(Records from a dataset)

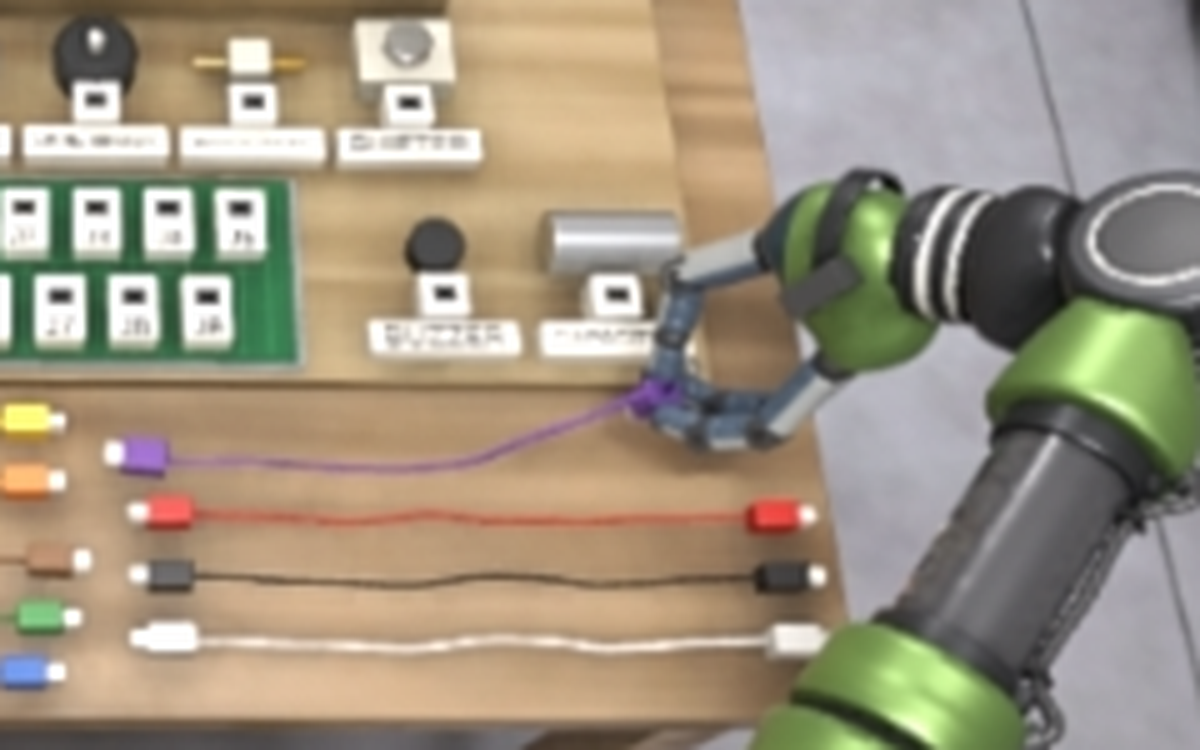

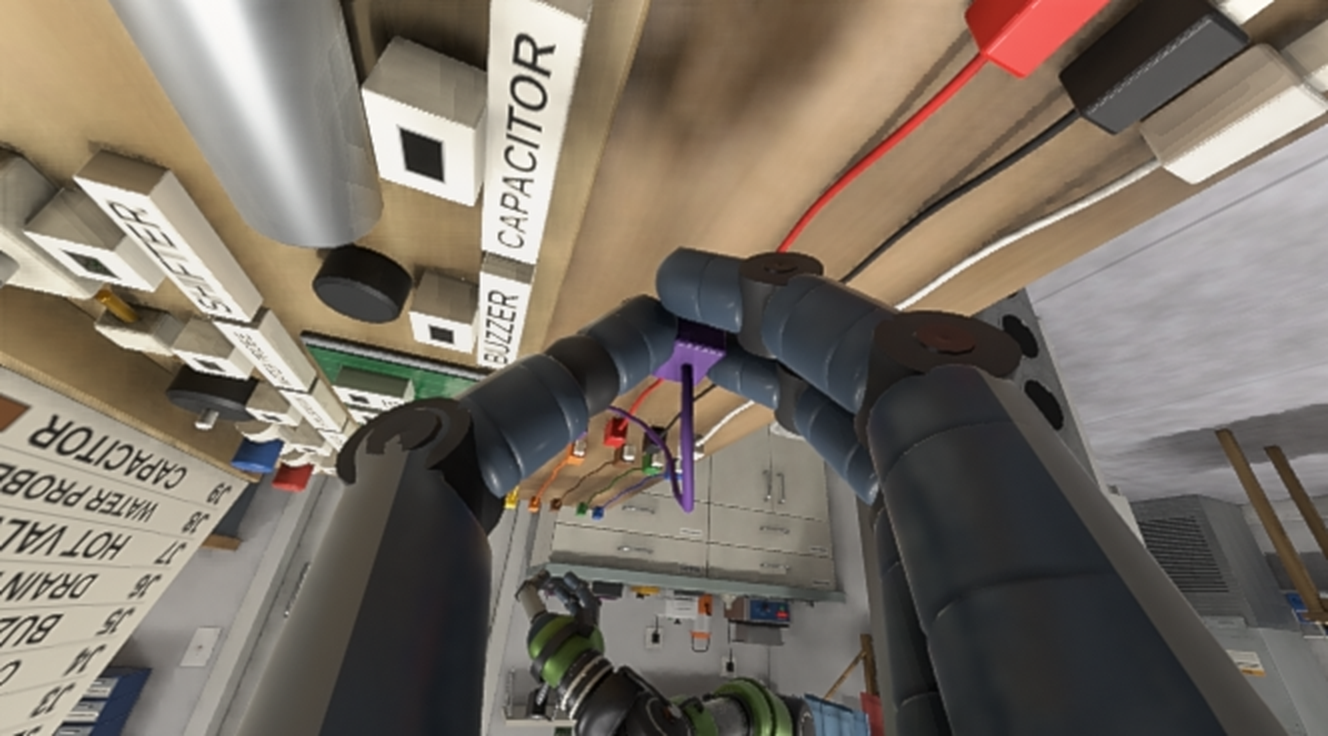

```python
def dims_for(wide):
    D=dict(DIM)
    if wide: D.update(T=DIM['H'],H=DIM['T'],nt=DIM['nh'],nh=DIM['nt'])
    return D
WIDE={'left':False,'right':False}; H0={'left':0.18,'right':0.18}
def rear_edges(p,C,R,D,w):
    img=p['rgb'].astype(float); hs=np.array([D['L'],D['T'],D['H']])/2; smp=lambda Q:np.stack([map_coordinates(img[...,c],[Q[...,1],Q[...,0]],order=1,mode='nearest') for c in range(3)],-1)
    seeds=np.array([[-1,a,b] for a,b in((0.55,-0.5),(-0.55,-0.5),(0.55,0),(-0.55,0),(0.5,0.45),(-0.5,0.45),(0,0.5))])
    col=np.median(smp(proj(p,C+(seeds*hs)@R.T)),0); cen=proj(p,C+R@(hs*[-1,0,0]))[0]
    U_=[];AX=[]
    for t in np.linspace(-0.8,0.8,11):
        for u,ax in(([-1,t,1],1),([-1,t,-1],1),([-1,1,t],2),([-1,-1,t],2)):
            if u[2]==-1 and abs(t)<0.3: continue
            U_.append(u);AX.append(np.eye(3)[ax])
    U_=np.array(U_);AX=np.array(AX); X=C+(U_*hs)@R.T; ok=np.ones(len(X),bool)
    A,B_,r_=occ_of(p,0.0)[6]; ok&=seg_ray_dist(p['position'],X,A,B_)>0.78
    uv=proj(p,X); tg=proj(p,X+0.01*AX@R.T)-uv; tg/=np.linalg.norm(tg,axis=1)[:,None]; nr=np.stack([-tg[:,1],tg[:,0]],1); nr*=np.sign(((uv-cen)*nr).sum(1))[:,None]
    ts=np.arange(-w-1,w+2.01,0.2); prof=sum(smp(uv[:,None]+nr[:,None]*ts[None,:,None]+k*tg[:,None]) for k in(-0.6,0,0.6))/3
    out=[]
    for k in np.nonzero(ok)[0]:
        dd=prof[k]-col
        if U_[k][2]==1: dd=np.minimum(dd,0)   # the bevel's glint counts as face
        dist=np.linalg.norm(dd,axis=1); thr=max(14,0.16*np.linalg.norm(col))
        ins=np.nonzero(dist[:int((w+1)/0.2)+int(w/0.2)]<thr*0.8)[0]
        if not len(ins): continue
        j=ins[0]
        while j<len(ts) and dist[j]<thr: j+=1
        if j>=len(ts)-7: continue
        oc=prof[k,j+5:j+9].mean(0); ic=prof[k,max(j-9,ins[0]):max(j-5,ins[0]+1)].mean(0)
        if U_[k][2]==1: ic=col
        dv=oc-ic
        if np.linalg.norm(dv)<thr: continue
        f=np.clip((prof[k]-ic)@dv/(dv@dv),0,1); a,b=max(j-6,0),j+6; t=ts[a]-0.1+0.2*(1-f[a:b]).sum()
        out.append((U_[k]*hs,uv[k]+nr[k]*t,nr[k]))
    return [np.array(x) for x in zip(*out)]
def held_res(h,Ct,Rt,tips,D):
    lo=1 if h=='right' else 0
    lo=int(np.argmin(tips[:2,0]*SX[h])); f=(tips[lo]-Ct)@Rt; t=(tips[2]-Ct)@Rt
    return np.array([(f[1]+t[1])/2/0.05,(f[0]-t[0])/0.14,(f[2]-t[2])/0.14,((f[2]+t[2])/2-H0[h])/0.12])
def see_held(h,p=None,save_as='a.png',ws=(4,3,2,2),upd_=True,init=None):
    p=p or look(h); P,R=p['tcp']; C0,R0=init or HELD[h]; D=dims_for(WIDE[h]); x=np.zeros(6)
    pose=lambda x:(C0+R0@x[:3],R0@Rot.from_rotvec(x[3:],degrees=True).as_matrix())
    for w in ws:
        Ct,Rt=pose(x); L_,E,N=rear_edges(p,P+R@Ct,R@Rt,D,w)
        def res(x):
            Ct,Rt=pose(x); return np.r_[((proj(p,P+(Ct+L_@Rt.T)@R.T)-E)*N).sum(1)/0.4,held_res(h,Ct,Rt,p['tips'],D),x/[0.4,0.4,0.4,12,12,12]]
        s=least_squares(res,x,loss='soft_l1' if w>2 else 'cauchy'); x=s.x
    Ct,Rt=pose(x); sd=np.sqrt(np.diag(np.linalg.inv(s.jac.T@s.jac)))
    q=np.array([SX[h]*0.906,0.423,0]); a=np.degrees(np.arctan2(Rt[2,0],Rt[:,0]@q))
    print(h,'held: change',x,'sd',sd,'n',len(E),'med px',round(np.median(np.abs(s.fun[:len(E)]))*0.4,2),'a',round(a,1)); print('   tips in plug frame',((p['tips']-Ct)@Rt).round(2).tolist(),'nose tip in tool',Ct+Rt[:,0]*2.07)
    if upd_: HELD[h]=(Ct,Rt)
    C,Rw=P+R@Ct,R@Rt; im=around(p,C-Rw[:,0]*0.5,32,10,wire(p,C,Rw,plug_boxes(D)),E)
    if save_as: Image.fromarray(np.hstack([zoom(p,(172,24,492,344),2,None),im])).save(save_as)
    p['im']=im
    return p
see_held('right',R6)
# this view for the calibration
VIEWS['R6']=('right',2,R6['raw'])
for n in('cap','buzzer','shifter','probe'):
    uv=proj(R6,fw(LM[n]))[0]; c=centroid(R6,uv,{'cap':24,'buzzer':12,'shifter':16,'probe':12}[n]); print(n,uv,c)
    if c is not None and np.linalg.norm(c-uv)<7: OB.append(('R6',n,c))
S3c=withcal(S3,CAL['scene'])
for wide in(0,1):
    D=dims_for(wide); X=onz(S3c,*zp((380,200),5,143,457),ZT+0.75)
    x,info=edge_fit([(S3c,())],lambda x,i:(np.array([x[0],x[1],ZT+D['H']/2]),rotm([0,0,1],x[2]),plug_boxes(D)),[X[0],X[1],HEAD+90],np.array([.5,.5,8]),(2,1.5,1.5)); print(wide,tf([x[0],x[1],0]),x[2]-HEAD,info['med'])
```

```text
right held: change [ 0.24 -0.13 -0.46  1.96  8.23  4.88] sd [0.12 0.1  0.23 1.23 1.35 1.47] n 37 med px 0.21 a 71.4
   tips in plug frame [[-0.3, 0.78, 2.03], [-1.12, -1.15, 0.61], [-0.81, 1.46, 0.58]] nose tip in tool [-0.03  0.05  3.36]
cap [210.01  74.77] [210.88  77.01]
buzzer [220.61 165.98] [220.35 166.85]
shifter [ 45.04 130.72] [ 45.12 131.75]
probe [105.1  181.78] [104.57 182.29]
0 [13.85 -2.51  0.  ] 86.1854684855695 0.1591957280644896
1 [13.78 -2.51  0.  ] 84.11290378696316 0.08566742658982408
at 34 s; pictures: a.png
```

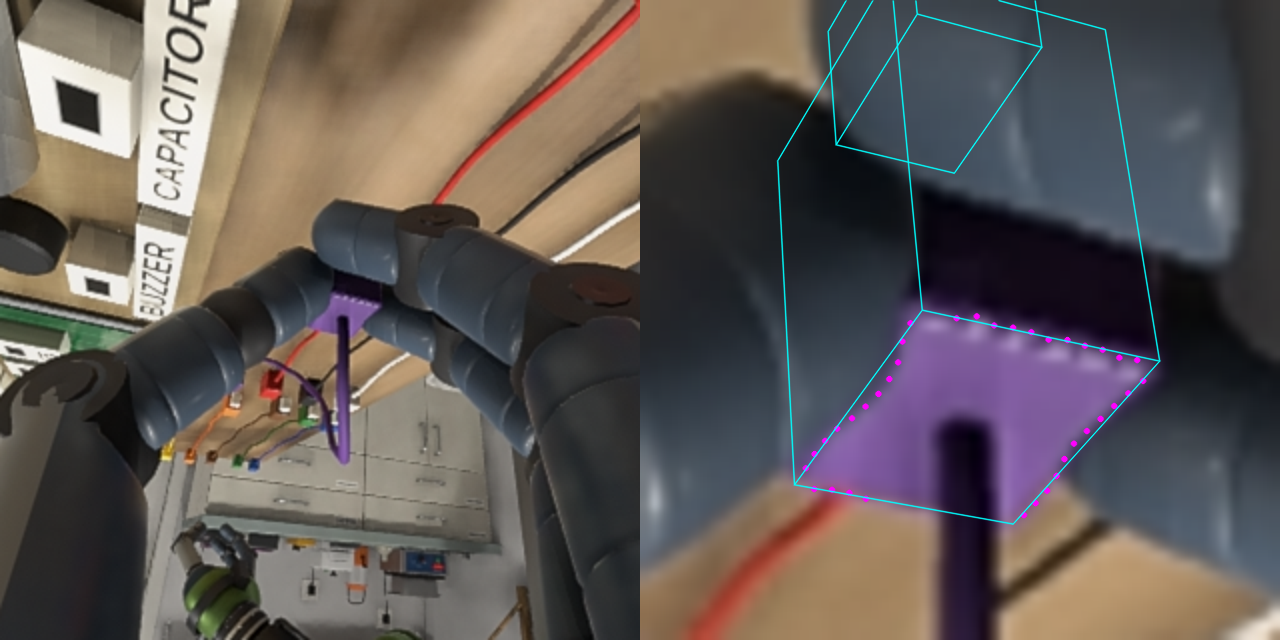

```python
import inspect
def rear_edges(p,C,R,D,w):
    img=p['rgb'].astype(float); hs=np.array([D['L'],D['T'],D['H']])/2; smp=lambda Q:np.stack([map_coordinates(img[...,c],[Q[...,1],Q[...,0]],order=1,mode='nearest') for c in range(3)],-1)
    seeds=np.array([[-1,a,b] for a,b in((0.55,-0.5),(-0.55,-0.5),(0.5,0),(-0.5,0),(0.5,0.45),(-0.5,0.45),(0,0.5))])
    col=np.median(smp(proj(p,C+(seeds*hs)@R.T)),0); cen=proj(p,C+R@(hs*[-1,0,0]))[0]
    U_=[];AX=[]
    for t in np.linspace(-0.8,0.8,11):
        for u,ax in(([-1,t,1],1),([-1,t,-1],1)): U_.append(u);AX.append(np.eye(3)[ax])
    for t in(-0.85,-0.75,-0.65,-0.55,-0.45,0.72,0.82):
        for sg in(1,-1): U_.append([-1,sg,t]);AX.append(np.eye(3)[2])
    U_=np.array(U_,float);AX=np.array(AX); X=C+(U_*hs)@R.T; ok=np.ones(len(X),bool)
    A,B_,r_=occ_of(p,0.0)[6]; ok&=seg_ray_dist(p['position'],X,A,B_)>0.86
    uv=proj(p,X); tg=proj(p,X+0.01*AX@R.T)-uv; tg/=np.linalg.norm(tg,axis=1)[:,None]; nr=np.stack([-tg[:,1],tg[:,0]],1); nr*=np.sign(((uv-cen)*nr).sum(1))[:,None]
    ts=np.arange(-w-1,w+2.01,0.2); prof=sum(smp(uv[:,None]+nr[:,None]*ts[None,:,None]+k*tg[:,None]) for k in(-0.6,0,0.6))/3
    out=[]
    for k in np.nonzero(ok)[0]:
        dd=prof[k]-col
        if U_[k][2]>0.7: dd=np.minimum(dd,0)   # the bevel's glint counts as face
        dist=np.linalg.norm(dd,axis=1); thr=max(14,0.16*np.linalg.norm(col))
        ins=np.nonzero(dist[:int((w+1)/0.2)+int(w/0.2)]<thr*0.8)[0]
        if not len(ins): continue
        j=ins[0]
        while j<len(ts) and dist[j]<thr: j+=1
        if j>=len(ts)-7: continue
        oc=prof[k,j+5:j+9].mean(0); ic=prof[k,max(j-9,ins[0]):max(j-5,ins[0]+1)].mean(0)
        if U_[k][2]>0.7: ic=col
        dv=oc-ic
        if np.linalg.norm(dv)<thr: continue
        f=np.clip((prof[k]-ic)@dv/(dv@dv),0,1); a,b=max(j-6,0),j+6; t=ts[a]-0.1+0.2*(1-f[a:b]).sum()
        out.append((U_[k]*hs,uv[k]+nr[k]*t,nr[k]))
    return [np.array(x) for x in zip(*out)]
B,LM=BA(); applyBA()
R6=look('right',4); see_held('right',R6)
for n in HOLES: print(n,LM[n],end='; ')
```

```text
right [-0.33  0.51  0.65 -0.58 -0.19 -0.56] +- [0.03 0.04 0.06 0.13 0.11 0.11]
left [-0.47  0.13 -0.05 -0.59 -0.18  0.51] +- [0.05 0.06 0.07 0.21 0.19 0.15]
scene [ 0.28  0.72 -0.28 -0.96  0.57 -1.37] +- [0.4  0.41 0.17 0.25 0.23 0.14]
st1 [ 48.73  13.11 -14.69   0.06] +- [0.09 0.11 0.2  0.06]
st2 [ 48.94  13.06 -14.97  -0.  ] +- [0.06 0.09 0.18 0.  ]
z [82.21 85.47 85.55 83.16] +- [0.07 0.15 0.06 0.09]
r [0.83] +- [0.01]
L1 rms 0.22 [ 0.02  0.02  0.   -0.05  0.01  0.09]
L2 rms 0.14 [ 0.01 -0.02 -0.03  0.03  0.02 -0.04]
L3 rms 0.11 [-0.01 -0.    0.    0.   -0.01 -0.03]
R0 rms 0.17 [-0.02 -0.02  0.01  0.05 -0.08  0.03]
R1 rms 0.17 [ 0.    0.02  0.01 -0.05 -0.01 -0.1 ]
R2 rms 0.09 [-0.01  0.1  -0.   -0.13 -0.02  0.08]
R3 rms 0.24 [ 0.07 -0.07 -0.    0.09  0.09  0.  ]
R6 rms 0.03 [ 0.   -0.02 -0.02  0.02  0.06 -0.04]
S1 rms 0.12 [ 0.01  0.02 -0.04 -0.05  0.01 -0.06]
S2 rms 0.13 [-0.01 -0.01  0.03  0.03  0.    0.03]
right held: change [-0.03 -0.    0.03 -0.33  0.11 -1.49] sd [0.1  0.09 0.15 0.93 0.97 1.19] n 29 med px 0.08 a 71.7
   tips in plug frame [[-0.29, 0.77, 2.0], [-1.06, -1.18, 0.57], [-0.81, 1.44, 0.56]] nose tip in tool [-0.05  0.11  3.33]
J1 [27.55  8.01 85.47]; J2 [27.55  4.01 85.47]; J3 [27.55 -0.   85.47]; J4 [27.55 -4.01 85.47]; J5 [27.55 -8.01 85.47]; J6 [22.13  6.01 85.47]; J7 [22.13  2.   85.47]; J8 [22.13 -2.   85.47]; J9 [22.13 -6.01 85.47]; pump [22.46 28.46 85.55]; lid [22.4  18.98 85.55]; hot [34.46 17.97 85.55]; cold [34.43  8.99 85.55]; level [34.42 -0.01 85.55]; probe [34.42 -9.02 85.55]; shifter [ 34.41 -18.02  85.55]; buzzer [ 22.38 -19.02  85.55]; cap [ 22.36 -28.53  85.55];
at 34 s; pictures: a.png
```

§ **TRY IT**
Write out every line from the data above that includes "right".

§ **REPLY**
WIDE={'left':False,'right':False}; H0={'left':0.18,'right':0.18}
    lo=1 if h=='right' else 0
see_held('right',R6)
VIEWS['R6']=('right',2,R6['raw'])
right held: change [ 0.24 -0.13 -0.46  1.96  8.23  4.88] sd [0.12 0.1  0.23 1.23 1.35 1.47] n 37 med px 0.21 a 71.4
R6=look('right',4); see_held('right',R6)
right [-0.33  0.51  0.65 -0.58 -0.19 -0.56] +- [0.03 0.04 0.06 0.13 0.11 0.11]
right held: change [-0.03 -0.    0.03 -0.33  0.11 -1.49] sd [0.1  0.09 0.15 0.93 0.97 1.19] n 29 med px 0.08 a 71.7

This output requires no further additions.